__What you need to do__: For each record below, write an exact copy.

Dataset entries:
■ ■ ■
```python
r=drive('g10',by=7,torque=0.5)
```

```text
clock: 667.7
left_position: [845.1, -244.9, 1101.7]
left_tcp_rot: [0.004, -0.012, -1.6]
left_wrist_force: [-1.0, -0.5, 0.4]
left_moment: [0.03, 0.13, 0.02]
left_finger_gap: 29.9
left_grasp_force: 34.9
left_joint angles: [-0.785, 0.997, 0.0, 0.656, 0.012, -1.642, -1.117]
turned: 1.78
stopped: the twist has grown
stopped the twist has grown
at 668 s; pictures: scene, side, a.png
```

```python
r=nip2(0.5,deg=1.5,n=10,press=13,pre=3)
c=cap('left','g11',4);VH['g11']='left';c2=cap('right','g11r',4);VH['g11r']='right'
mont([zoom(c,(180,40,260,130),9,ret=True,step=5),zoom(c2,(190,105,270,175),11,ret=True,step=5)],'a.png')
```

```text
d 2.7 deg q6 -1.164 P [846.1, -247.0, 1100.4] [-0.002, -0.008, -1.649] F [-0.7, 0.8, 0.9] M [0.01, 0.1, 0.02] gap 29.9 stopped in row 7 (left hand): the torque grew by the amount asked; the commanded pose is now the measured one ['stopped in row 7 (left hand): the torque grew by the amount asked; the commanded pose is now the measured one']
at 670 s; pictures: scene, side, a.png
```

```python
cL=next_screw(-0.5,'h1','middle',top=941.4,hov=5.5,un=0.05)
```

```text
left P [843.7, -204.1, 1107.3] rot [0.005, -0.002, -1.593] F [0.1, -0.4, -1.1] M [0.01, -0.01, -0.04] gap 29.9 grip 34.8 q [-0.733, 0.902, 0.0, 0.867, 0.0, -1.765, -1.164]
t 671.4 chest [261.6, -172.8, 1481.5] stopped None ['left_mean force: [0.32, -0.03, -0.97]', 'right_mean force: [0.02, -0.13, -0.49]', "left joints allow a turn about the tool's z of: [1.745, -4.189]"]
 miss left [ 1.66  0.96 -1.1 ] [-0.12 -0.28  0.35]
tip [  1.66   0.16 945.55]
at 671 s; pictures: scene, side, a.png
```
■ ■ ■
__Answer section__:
```python
r=drive('g10',by=7,torque=0.5)
```

```text
clock: 667.7
left_position: [845.1, -244.9, 1101.7]
left_tcp_rot: [0.004, -0.012, -1.6]
left_wrist_force: [-1.0, -0.5, 0.4]
left_moment: [0.03, 0.13, 0.02]
left_finger_gap: 29.9
left_grasp_force: 34.9
left_joint angles: [-0.785, 0.997, 0.0, 0.656, 0.012, -1.642, -1.117]
turned: 1.78
stopped: the twist has grown
stopped the twist has grown
at 668 s; pictures: scene, side, a.png
```

```python
r=nip2(0.5,deg=1.5,n=10,press=13,pre=3)
c=cap('left','g11',4);VH['g11']='left';c2=cap('right','g11r',4);VH['g11r']='right'
mont([zoom(c,(180,40,260,130),9,ret=True,step=5),zoom(c2,(190,105,270,175),11,ret=True,step=5)],'a.png')
```

```text
d 2.7 deg q6 -1.164 P [846.1, -247.0, 1100.4] [-0.002, -0.008, -1.649] F [-0.7, 0.8, 0.9] M [0.01, 0.1, 0.02] gap 29.9 stopped in row 7 (left hand): the torque grew by the amount asked; the commanded pose is now the measured one ['stopped in row 7 (left hand): the torque grew by the amount asked; the commanded pose is now the measured one']
at 670 s; pictures: scene, side, a.png
```

```python
cL=next_screw(-0.5,'h1','middle',top=941.4,hov=5.5,un=0.05)
```

```text
left P [843.7, -204.1, 1107.3] rot [0.005, -0.002, -1.593] F [0.1, -0.4, -1.1] M [0.01, -0.01, -0.04] gap 29.9 grip 34.8 q [-0.733, 0.902, 0.0, 0.867, 0.0, -1.765, -1.164]
t 671.4 chest [261.6, -172.8, 1481.5] stopped None ['left_mean force: [0.32, -0.03, -0.97]', 'right_mean force: [0.02, -0.13, -0.49]', "left joints allow a turn about the tool's z of: [1.745, -4.189]"]
 miss left [ 1.66  0.96 -1.1 ] [-0.12 -0.28  0.35]
tip [  1.66   0.16 945.55]
at 671 s; pictures: scene, side, a.png
```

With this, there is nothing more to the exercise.